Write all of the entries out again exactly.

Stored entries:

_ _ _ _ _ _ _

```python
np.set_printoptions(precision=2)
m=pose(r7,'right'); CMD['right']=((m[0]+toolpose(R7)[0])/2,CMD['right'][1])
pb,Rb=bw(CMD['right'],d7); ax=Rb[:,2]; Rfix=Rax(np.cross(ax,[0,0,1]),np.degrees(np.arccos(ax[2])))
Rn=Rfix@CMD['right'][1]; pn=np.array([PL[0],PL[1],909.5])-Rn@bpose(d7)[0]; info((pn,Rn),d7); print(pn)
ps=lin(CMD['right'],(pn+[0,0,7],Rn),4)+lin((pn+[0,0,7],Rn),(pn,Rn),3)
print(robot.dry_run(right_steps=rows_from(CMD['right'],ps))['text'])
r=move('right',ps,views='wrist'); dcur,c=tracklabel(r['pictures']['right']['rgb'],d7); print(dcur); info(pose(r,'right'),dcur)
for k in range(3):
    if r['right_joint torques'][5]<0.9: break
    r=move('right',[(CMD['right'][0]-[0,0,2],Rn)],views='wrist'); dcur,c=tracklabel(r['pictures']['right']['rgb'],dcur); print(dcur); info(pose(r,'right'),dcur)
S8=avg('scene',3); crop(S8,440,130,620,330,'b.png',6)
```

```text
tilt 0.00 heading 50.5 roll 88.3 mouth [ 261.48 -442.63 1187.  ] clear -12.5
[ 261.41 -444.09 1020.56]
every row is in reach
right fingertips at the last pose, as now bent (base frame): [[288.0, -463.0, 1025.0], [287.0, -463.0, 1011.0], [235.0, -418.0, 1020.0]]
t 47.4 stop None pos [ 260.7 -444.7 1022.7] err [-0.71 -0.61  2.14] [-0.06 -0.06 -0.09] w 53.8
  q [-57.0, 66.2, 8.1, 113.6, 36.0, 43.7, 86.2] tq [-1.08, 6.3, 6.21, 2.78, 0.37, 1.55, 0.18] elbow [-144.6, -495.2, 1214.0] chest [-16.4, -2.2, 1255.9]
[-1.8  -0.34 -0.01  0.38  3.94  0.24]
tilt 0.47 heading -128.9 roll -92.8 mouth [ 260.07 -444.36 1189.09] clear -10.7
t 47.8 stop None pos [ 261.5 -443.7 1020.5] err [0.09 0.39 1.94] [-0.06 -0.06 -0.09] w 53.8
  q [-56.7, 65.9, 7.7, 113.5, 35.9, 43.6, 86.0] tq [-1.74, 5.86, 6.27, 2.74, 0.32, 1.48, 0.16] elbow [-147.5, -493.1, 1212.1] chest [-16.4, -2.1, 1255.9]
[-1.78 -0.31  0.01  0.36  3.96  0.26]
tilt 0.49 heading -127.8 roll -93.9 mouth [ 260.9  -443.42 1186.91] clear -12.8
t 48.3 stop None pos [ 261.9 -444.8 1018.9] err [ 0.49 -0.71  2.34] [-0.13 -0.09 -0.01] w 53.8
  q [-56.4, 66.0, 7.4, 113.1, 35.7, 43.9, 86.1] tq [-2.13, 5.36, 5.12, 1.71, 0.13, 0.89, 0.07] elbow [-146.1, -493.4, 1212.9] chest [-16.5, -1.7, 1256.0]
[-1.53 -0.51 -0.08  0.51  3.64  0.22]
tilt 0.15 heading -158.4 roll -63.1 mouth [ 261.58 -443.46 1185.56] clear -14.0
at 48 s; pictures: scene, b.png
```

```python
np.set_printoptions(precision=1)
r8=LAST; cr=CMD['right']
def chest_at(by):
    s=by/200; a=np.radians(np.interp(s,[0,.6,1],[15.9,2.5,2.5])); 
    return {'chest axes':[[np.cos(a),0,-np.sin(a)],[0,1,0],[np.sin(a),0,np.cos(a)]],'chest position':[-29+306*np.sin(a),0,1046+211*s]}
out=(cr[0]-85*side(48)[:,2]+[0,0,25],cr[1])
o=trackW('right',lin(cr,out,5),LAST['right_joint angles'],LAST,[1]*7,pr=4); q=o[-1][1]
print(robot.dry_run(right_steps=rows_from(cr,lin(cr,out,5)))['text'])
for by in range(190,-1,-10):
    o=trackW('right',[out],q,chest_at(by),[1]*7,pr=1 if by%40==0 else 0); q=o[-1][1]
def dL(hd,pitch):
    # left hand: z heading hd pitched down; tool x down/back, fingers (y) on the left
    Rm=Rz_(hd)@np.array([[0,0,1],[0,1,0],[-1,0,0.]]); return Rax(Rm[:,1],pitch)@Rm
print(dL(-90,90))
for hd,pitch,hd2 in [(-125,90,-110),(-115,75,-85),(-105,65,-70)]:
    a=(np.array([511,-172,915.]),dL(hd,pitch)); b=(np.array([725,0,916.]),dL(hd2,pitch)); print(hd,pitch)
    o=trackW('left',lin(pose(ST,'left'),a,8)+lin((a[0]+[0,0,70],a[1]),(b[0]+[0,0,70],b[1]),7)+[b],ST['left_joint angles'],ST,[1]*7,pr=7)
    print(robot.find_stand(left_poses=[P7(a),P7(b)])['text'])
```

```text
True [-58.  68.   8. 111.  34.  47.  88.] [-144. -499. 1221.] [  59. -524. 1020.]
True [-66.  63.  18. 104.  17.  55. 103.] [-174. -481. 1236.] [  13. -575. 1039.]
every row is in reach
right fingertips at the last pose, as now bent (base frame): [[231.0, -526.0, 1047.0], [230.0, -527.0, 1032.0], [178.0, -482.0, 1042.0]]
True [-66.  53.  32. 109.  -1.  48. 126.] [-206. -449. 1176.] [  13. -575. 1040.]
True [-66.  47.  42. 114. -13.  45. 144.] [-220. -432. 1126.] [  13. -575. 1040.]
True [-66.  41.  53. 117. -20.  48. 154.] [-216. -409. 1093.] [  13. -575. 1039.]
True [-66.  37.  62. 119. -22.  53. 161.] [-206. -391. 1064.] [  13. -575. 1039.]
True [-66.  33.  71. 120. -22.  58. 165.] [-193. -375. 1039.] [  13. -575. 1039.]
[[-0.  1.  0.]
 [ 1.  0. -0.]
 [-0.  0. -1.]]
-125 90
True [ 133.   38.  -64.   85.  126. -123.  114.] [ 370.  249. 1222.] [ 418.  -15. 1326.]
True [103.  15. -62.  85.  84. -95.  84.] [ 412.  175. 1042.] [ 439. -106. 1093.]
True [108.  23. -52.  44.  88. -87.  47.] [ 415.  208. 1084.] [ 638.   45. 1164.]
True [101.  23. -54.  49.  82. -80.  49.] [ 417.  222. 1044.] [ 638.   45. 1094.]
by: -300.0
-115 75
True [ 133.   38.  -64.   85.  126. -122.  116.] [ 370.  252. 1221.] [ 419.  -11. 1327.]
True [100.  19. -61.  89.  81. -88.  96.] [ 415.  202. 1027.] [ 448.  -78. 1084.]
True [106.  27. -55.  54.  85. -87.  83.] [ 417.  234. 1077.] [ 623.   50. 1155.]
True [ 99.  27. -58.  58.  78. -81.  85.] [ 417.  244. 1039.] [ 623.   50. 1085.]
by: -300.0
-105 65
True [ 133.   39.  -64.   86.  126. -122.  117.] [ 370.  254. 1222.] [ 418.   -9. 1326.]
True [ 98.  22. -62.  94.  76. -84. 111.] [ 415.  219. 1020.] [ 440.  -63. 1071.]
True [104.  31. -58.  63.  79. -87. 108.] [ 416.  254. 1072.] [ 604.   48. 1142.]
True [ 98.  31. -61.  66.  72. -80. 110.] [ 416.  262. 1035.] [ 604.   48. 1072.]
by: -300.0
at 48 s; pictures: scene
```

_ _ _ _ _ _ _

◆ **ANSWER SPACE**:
```python
np.set_printoptions(precision=2)
m=pose(r7,'right'); CMD['right']=((m[0]+toolpose(R7)[0])/2,CMD['right'][1])
pb,Rb=bw(CMD['right'],d7); ax=Rb[:,2]; Rfix=Rax(np.cross(ax,[0,0,1]),np.degrees(np.arccos(ax[2])))
Rn=Rfix@CMD['right'][1]; pn=np.array([PL[0],PL[1],909.5])-Rn@bpose(d7)[0]; info((pn,Rn),d7); print(pn)
ps=lin(CMD['right'],(pn+[0,0,7],Rn),4)+lin((pn+[0,0,7],Rn),(pn,Rn),3)
print(robot.dry_run(right_steps=rows_from(CMD['right'],ps))['text'])
r=move('right',ps,views='wrist'); dcur,c=tracklabel(r['pictures']['right']['rgb'],d7); print(dcur); info(pose(r,'right'),dcur)
for k in range(3):
    if r['right_joint torques'][5]<0.9: break
    r=move('right',[(CMD['right'][0]-[0,0,2],Rn)],views='wrist'); dcur,c=tracklabel(r['pictures']['right']['rgb'],dcur); print(dcur); info(pose(r,'right'),dcur)
S8=avg('scene',3); crop(S8,440,130,620,330,'b.png',6)
```

```text
tilt 0.00 heading 50.5 roll 88.3 mouth [ 261.48 -442.63 1187.  ] clear -12.5
[ 261.41 -444.09 1020.56]
every row is in reach
right fingertips at the last pose, as now bent (base frame): [[288.0, -463.0, 1025.0], [287.0, -463.0, 1011.0], [235.0, -418.0, 1020.0]]
t 47.4 stop None pos [ 260.7 -444.7 1022.7] err [-0.71 -0.61  2.14] [-0.06 -0.06 -0.09] w 53.8
  q [-57.0, 66.2, 8.1, 113.6, 36.0, 43.7, 86.2] tq [-1.08, 6.3, 6.21, 2.78, 0.37, 1.55, 0.18] elbow [-144.6, -495.2, 1214.0] chest [-16.4, -2.2, 1255.9]
[-1.8  -0.34 -0.01  0.38  3.94  0.24]
tilt 0.47 heading -128.9 roll -92.8 mouth [ 260.07 -444.36 1189.09] clear -10.7
t 47.8 stop None pos [ 261.5 -443.7 1020.5] err [0.09 0.39 1.94] [-0.06 -0.06 -0.09] w 53.8
  q [-56.7, 65.9, 7.7, 113.5, 35.9, 43.6, 86.0] tq [-1.74, 5.86, 6.27, 2.74, 0.32, 1.48, 0.16] elbow [-147.5, -493.1, 1212.1] chest [-16.4, -2.1, 1255.9]
[-1.78 -0.31  0.01  0.36  3.96  0.26]
tilt 0.49 heading -127.8 roll -93.9 mouth [ 260.9  -443.42 1186.91] clear -12.8
t 48.3 stop None pos [ 261.9 -444.8 1018.9] err [ 0.49 -0.71  2.34] [-0.13 -0.09 -0.01] w 53.8
  q [-56.4, 66.0, 7.4, 113.1, 35.7, 43.9, 86.1] tq [-2.13, 5.36, 5.12, 1.71, 0.13, 0.89, 0.07] elbow [-146.1, -493.4, 1212.9] chest [-16.5, -1.7, 1256.0]
[-1.53 -0.51 -0.08  0.51  3.64  0.22]
tilt 0.15 heading -158.4 roll -63.1 mouth [ 261.58 -443.46 1185.56] clear -14.0
at 48 s; pictures: scene, b.png
```

```python
np.set_printoptions(precision=1)
r8=LAST; cr=CMD['right']
def chest_at(by):
    s=by/200; a=np.radians(np.interp(s,[0,.6,1],[15.9,2.5,2.5])); 
    return {'chest axes':[[np.cos(a),0,-np.sin(a)],[0,1,0],[np.sin(a),0,np.cos(a)]],'chest position':[-29+306*np.sin(a),0,1046+211*s]}
out=(cr[0]-85*side(48)[:,2]+[0,0,25],cr[1])
o=trackW('right',lin(cr,out,5),LAST['right_joint angles'],LAST,[1]*7,pr=4); q=o[-1][1]
print(robot.dry_run(right_steps=rows_from(cr,lin(cr,out,5)))['text'])
for by in range(190,-1,-10):
    o=trackW('right',[out],q,chest_at(by),[1]*7,pr=1 if by%40==0 else 0); q=o[-1][1]
def dL(hd,pitch):
    # left hand: z heading hd pitched down; tool x down/back, fingers (y) on the left
    Rm=Rz_(hd)@np.array([[0,0,1],[0,1,0],[-1,0,0.]]); return Rax(Rm[:,1],pitch)@Rm
print(dL(-90,90))
for hd,pitch,hd2 in [(-125,90,-110),(-115,75,-85),(-105,65,-70)]:
    a=(np.array([511,-172,915.]),dL(hd,pitch)); b=(np.array([725,0,916.]),dL(hd2,pitch)); print(hd,pitch)
    o=trackW('left',lin(pose(ST,'left'),a,8)+lin((a[0]+[0,0,70],a[1]),(b[0]+[0,0,70],b[1]),7)+[b],ST['left_joint angles'],ST,[1]*7,pr=7)
    print(robot.find_stand(left_poses=[P7(a),P7(b)])['text'])
```

```text
True [-58.  68.   8. 111.  34.  47.  88.] [-144. -499. 1221.] [  59. -524. 1020.]
True [-66.  63.  18. 104.  17.  55. 103.] [-174. -481. 1236.] [  13. -575. 1039.]
every row is in reach
right fingertips at the last pose, as now bent (base frame): [[231.0, -526.0, 1047.0], [230.0, -527.0, 1032.0], [178.0, -482.0, 1042.0]]
True [-66.  53.  32. 109.  -1.  48. 126.] [-206. -449. 1176.] [  13. -575. 1040.]
True [-66.  47.  42. 114. -13.  45. 144.] [-220. -432. 1126.] [  13. -575. 1040.]
True [-66.  41.  53. 117. -20.  48. 154.] [-216. -409. 1093.] [  13. -575. 1039.]
True [-66.  37.  62. 119. -22.  53. 161.] [-206. -391. 1064.] [  13. -575. 1039.]
True [-66.  33.  71. 120. -22.  58. 165.] [-193. -375. 1039.] [  13. -575. 1039.]
[[-0.  1.  0.]
 [ 1.  0. -0.]
 [-0.  0. -1.]]
-125 90
True [ 133.   38.  -64.   85.  126. -123.  114.] [ 370.  249. 1222.] [ 418.  -15. 1326.]
True [103.  15. -62.  85.  84. -95.  84.] [ 412.  175. 1042.] [ 439. -106. 1093.]
True [108.  23. -52.  44.  88. -87.  47.] [ 415.  208. 1084.] [ 638.   45. 1164.]
True [101.  23. -54.  49.  82. -80.  49.] [ 417.  222. 1044.] [ 638.   45. 1094.]
by: -300.0
-115 75
True [ 133.   38.  -64.   85.  126. -122.  116.] [ 370.  252. 1221.] [ 419.  -11. 1327.]
True [100.  19. -61.  89.  81. -88.  96.] [ 415.  202. 1027.] [ 448.  -78. 1084.]
True [106.  27. -55.  54.  85. -87.  83.] [ 417.  234. 1077.] [ 623.   50. 1155.]
True [ 99.  27. -58.  58.  78. -81.  85.] [ 417.  244. 1039.] [ 623.   50. 1085.]
by: -300.0
-105 65
True [ 133.   39.  -64.   86.  126. -122.  117.] [ 370.  254. 1222.] [ 418.   -9. 1326.]
True [ 98.  22. -62.  94.  76. -84. 111.] [ 415.  219. 1020.] [ 440.  -63. 1071.]
True [104.  31. -58.  63.  79. -87. 108.] [ 416.  254. 1072.] [ 604.   48. 1142.]
True [ 98.  31. -61.  66.  72. -80. 110.] [ 416.  262. 1035.] [ 604.   48. 1072.]
by: -300.0
at 48 s; pictures: scene
```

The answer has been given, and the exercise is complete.